China’s inventory market could roll back Friday’s profits

(RTTNews) – China’s inventory market wrote Friday the end of the two-day slide in which more than 25 points fell, or 0. 7 percent. south on Monday.

Global forecasts for Asian markets are weak due to continued pressure on generation stocks, such as economic recovery considerations. European and US markets fell on Friday and Asian markets are expected to hold their own.

The SCI closed sharply upwards friday following profits from monetary stocks, real estate stocks and insurance and oil companies.

During the day, the index rose 67. 65 issues or 2. 07% to 3,338. 09 after trading between 3,268. 53 and 3,338. 32. Shenzhen’s composite index rose 32. 92 emissions, or 1. 51%, to finish at 2,219. 91.

Wall Street’s advantage was negative, as stocks first showed a lack of direction on Friday, but fell under strain as the day progressed, prolonging recent losses.

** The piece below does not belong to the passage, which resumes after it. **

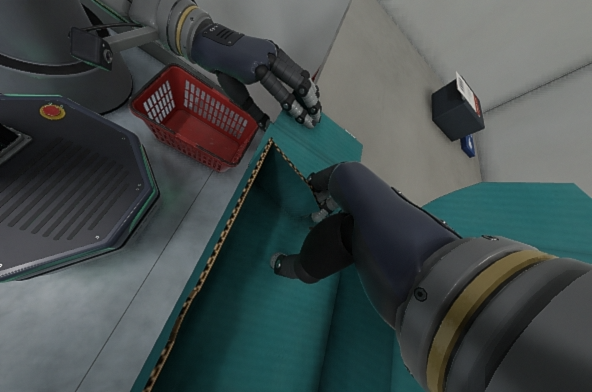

The Dow Jones trading average fell 244. 58 points, or 0. 88%, to close at 2. 7657. 42, while the NASDAQ skidded 117. 02 points, or 1. 07%, to finish in 10793. 28 and the

Wall Street’s weakness due to a continued drop in generation stocks, with generation giant Apple (AAPL) recording a significant drop. Large generation corporations such as Google Parent Alphabet (GOOGL), Amazon (AMZN) and Microsoft (MSFT) also recorded significant losses.

Traders also expressed fear about the economic outlook following the Fed’s latest financial policy announcement and economic assessment. Less than two months into the election, it seems unlikely that lawmakers will approve any other stimulus bills to help the economics of the coronavirus pandemic.

Crude oil futures stabilized upwards on Friday as costs rose after a sharp drop in U. S. crude oil inventories. But it’s not the first time And OPEC’s resolve to push for greater compliance with production cuts. Barrel.

Closer to home, China will provide information on the active rates of September later this morning; One-year loan rates are solid at 3. 85%, while five-year rates are expected to remain unchanged at 4. 65%.